I really do love him though.

Moving on. Guys, I can’t even with this series. I. Can’t. Even. It’s rare for me to find a series that I love all of it, but…this is it. I mean, sure—I had my problems with Book 2 having a bit of the Book Two Syndrome. And A Cold Legacy wasn’t perfect. But together, looking at the series as a whole, as a story arc with the twists and turns…it’s so fantastic and original. A Cold Legacy was decidedly less dark than the first two—which I was a bit sad about since you expect that from a book that takes after Frankenstein. But it actually kind of…fits. The tone of it, the overall feel flows so well with the action and story, and I enjoyed it quite a bit by the end.

One of the best parts was how much happened in this book. I’m not saying all of it was exciting and gripping and had me furiously flipping pages (some of it did!), but I felt like there was so much evolution, so much that happened overall. There were more questions, answers given, more questions raised, some bloodshed, lots of secret passages and tension…it was pretty fantastic.

I do have to admit that one of my disappointments was the traveling troupe and that character that…”reappeared” in the middle. I wanted so much more, I felt like there was so much more potential with him and his friends. The same with Edward and what happens to him…it felt very safe, very small what happens, and I kind of wish it had been at touch more dramatic and chaotic.

But the character I still love? Lucy. She’s flighty and hilarious and such a great friend. She’s also a little crazy, and actually pissed me off quite a bit at some points…but I still think she’s one of the best best friend characters in a book so far. She’s still so much more essential than Book 2 made her seem, and it was brilliant.

And of course Balthazar. Tried, true, so tender and amazing. I have no bad things to say about him, and only wish I had him in my life.

A Cold Legacy is one of the best endings to a series I’ve ever come across. It stands on it’s own as fantastic, with a plotline that moves in ways I’d never expect and still retains all the characters, confusions, and challenges I’ve loved forever. And together, all 3 of the Madman’s Daughter books create this terrifying, amazing, brilliant story about your nature versus your nurture, about discovering who you are and shaping who you want to become. It’s about your choices, what is inevitable, and what is created in between.

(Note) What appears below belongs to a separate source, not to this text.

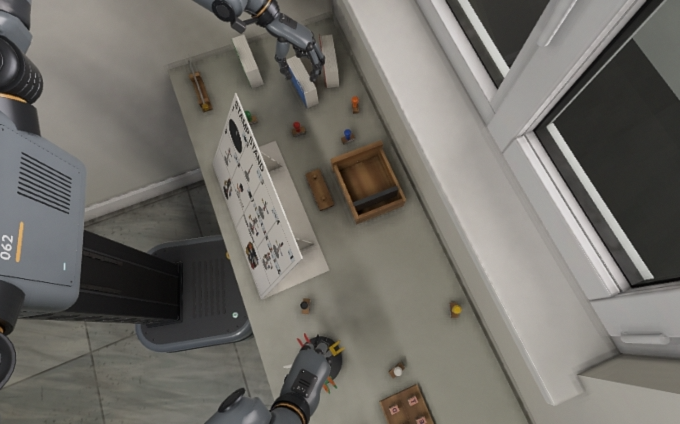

And it is bloody fantastic.

4.5 stars
Read my review of Book 1: The Madman's Daughter and Book 2: Her Dark Curiosity.

Monday, February 23, 2015

Review: The Beginning of Everything by Robyn Schneider (ARC)

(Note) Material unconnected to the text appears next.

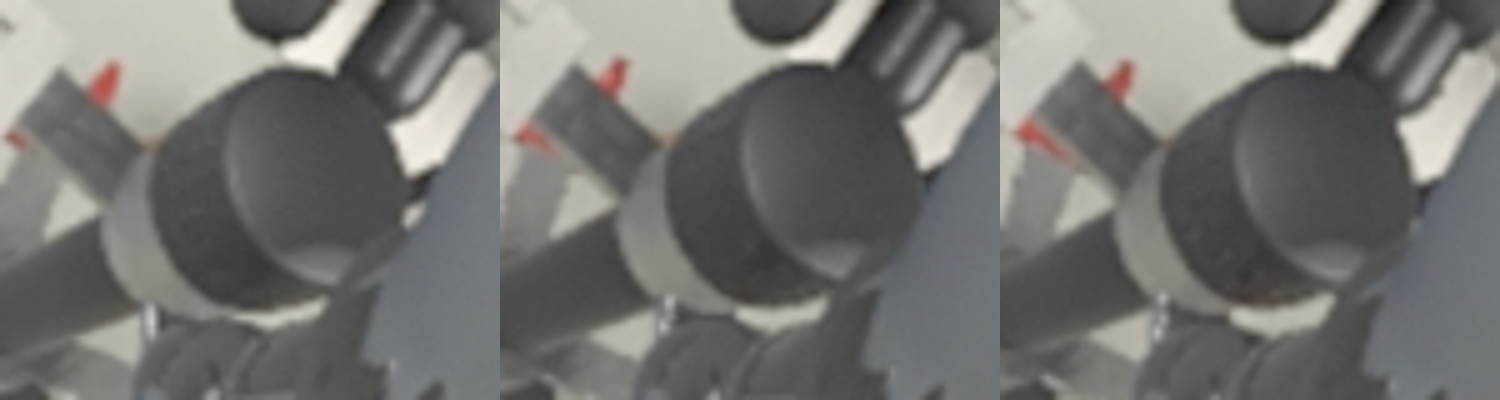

Severed Heads, Broken Hearts by Robyn Schneider
Now titled: The Beginning of Everything
Katherine Tegan (an imprint of HarperTeen), 335 pages
US Release Date: August 27, 2013

Golden boy Ezra Faulkner believes everyone has a tragedy waiting for them—a single encounter after which everything that really matters will happen. His particular tragedy waited until he was primed to lose it all: in one spectacular night, a reckless driver shatters Ezra’s knee, his athletic career, and his social life.

No longer a front-runner for Homecoming King, Ezra finds himself at the table of misfits, where he encounters new girl Cassidy Thorpe. Cassidy is unlike anyone Ezra’s ever met, achingly effortless, fiercely intelligent, and determined to bring Ezra along on her endless adventures.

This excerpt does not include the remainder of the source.